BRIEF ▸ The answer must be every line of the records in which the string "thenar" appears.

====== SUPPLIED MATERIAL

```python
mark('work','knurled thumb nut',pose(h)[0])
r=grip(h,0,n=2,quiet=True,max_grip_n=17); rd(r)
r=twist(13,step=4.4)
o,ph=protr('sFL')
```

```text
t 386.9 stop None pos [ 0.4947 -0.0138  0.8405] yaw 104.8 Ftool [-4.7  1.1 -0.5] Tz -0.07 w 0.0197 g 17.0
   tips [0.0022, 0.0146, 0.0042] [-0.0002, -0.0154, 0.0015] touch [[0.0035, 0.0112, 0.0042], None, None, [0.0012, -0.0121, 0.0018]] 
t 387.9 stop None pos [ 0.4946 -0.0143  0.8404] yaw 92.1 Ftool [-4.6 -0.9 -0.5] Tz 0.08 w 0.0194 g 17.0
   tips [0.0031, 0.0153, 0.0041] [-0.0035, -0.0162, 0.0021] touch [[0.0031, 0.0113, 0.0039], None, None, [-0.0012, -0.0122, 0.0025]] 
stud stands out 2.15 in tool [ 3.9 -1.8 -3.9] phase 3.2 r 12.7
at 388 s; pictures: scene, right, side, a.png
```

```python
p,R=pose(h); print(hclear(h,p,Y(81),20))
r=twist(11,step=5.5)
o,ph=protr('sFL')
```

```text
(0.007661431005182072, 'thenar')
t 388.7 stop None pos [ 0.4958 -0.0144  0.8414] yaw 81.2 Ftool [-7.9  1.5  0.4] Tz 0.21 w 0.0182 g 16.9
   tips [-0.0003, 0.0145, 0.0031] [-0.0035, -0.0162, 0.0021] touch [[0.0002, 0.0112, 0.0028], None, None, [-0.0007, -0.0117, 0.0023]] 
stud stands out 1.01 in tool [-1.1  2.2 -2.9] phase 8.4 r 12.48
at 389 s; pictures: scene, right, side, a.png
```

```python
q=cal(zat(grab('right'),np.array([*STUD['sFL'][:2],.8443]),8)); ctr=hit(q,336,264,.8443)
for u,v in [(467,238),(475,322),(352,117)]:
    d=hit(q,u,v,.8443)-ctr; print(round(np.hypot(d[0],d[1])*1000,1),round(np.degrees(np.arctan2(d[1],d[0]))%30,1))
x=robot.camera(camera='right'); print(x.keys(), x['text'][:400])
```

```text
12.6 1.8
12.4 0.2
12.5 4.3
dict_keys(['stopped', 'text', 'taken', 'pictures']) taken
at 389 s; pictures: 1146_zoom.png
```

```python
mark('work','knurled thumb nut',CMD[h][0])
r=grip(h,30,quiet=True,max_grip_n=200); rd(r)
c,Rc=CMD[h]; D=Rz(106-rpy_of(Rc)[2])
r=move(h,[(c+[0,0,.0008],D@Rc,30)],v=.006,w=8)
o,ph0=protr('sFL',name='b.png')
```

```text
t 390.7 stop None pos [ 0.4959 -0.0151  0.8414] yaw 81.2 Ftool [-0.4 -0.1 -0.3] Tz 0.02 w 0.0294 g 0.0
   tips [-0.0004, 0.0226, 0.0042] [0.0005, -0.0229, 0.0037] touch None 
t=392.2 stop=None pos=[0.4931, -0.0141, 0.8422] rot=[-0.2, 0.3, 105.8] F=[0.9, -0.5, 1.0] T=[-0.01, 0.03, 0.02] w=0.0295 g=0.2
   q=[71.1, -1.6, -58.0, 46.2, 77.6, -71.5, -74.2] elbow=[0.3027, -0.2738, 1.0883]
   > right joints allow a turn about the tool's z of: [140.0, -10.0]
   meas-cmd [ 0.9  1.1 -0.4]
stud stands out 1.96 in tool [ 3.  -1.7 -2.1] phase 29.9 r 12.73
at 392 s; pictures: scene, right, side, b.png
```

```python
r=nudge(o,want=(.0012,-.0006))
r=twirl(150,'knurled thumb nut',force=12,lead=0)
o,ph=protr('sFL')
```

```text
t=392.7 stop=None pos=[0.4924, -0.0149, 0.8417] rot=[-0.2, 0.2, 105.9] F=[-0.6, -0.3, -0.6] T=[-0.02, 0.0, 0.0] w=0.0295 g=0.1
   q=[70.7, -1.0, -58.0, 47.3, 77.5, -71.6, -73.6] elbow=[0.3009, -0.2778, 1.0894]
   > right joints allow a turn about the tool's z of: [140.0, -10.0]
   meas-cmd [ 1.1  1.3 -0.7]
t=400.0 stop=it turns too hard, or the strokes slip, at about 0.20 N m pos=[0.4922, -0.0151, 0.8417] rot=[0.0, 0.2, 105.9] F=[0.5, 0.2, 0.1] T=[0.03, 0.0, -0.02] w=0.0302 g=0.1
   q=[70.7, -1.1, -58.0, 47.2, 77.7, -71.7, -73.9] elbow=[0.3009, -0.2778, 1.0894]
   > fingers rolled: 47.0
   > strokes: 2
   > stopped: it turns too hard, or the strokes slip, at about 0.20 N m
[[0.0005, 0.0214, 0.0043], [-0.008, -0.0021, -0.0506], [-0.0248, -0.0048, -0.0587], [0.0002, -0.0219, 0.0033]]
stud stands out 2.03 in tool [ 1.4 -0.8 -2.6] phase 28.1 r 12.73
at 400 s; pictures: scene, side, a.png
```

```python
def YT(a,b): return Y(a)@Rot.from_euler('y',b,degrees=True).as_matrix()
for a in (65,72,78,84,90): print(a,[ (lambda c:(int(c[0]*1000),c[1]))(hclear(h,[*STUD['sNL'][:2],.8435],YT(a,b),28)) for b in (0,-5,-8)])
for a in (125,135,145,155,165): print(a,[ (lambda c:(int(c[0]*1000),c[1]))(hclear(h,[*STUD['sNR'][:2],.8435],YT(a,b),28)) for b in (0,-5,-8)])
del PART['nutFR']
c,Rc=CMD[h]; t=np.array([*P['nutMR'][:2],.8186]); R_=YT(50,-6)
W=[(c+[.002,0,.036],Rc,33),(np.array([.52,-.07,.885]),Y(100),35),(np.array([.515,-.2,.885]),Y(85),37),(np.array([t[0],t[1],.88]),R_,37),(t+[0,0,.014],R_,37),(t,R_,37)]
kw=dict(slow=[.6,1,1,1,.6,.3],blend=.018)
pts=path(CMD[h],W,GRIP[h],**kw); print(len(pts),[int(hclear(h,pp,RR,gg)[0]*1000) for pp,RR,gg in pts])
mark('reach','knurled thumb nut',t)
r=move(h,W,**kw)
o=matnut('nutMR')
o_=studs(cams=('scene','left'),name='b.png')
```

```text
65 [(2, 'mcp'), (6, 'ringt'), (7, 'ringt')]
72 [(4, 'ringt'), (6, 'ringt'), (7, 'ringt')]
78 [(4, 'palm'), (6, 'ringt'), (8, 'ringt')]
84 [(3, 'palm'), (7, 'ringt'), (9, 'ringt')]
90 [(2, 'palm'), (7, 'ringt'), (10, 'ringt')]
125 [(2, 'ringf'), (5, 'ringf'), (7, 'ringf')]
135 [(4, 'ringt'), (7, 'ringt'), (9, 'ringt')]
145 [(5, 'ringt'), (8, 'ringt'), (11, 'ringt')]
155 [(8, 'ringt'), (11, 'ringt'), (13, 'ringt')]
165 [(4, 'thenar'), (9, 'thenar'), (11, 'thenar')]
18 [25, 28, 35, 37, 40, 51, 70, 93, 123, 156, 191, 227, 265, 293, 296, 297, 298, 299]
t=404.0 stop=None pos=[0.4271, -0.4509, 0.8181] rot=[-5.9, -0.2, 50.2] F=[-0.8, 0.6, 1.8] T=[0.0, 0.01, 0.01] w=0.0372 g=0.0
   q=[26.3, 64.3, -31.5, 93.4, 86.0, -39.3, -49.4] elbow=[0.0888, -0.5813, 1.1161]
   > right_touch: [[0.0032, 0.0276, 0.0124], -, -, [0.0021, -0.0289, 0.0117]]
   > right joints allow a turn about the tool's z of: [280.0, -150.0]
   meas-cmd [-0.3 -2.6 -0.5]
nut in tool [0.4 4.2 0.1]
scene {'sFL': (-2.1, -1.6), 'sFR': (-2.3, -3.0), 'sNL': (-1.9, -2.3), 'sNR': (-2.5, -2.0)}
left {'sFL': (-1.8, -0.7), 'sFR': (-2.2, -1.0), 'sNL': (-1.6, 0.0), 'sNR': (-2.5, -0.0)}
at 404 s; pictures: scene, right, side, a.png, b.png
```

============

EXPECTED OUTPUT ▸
(0.007661431005182072, 'thenar')
165 [(4, 'thenar'), (9, 'thenar'), (11, 'thenar')]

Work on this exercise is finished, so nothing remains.